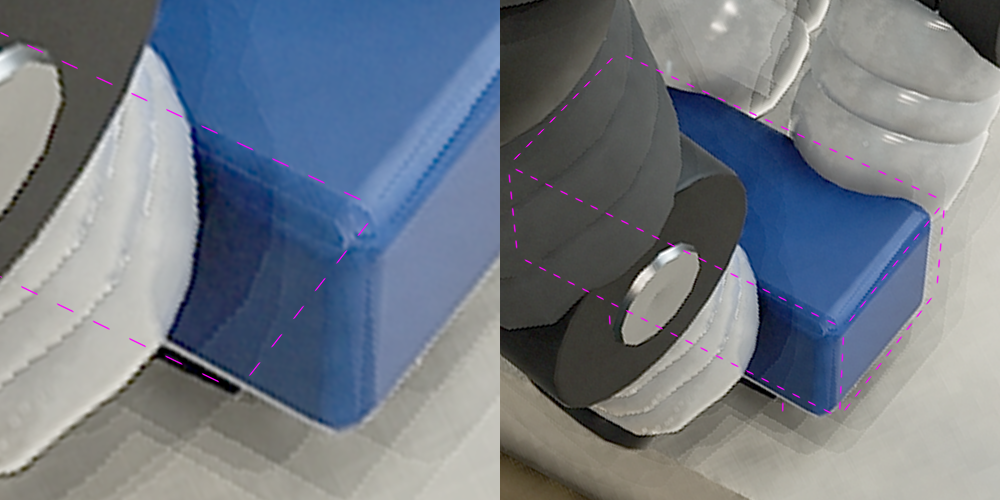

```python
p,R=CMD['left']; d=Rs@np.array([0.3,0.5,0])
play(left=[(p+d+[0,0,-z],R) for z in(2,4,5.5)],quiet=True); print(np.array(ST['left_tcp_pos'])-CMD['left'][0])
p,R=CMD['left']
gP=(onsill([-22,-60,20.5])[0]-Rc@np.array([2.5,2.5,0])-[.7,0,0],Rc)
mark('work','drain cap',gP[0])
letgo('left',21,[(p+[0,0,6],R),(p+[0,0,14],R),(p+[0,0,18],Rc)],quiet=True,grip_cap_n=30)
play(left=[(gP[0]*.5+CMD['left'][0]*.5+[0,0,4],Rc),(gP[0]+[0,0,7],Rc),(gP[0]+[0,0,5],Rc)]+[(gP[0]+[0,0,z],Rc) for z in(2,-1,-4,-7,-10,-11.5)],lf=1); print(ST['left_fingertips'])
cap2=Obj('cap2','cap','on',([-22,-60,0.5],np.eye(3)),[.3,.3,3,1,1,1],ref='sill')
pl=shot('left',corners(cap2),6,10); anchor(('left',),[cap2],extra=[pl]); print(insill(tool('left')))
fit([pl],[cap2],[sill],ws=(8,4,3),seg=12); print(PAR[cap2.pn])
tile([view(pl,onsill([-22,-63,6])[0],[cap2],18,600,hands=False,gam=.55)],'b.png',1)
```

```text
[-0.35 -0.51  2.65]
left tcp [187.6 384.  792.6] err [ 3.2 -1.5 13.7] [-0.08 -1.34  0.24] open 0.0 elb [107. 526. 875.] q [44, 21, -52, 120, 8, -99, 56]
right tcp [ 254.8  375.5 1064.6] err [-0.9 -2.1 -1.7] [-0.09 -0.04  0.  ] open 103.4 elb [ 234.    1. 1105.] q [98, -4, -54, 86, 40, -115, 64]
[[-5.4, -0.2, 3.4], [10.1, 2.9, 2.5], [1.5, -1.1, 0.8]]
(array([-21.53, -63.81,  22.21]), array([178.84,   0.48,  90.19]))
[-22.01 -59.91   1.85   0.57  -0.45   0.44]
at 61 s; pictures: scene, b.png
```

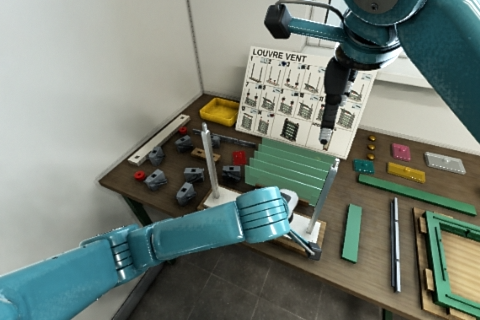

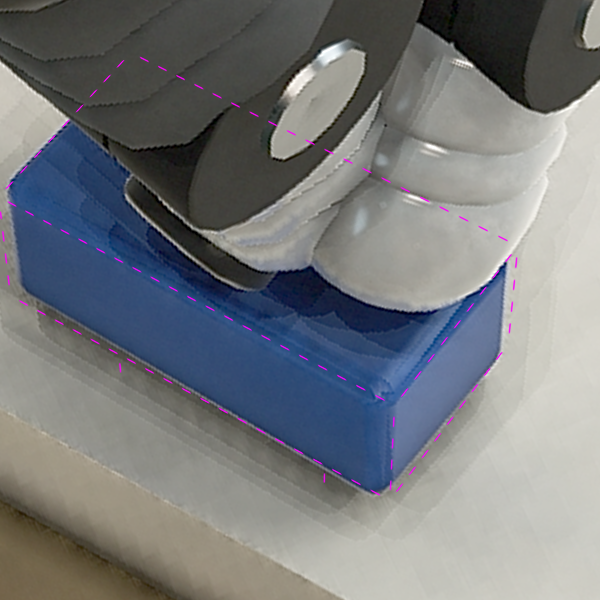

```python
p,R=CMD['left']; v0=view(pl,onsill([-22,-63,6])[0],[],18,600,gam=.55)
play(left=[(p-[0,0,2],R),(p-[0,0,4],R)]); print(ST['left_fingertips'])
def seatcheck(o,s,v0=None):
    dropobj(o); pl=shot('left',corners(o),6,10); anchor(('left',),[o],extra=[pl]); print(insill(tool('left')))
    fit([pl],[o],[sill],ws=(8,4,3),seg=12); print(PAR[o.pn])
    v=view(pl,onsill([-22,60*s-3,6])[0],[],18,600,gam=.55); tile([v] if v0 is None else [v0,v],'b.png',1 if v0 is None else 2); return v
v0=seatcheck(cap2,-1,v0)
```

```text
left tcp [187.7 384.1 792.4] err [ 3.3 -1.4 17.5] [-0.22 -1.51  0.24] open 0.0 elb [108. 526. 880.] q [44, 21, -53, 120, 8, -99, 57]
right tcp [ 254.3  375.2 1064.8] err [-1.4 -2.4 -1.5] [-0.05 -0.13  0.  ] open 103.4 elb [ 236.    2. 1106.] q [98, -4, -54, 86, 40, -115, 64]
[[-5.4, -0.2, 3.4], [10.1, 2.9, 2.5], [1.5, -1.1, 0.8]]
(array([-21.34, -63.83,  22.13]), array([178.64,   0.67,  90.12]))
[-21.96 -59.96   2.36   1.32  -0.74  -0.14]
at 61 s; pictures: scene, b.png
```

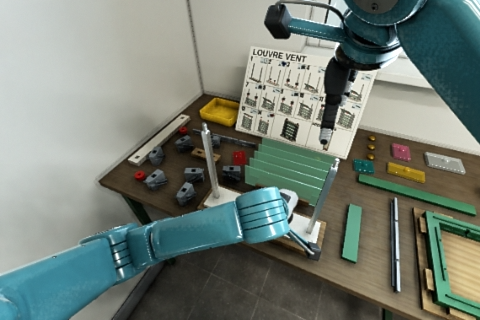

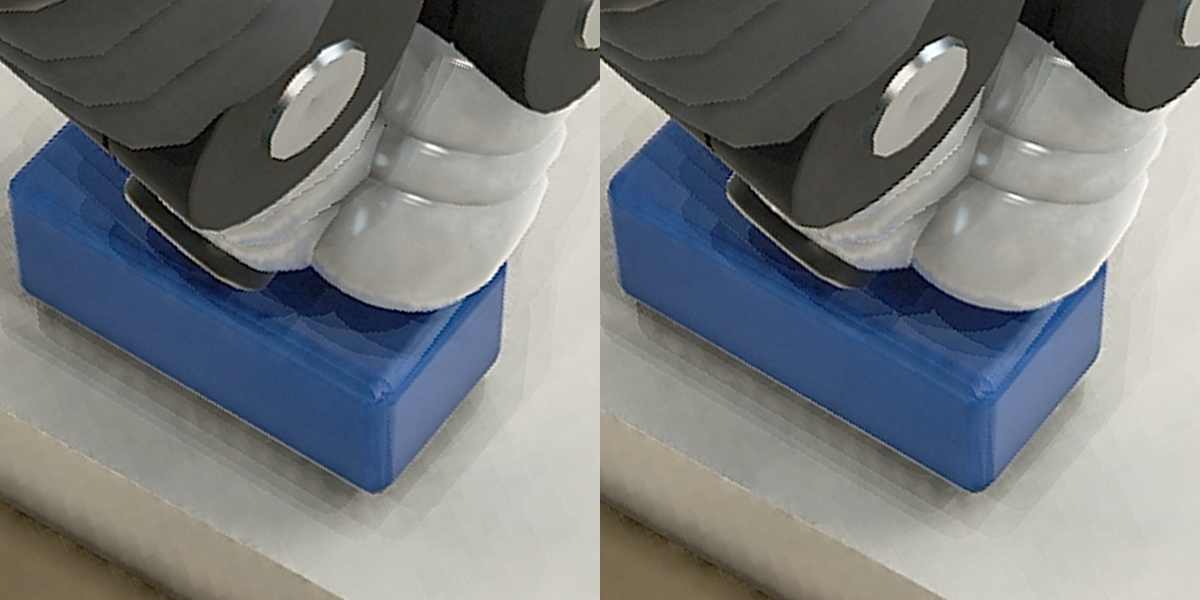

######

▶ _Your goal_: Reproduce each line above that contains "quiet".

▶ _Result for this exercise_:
play(left=[(p+d+[0,0,-z],R) for z in(2,4,5.5)],quiet=True); print(np.array(ST['left_tcp_pos'])-CMD['left'][0])
letgo('left',21,[(p+[0,0,6],R),(p+[0,0,14],R),(p+[0,0,18],Rc)],quiet=True,grip_cap_n=30)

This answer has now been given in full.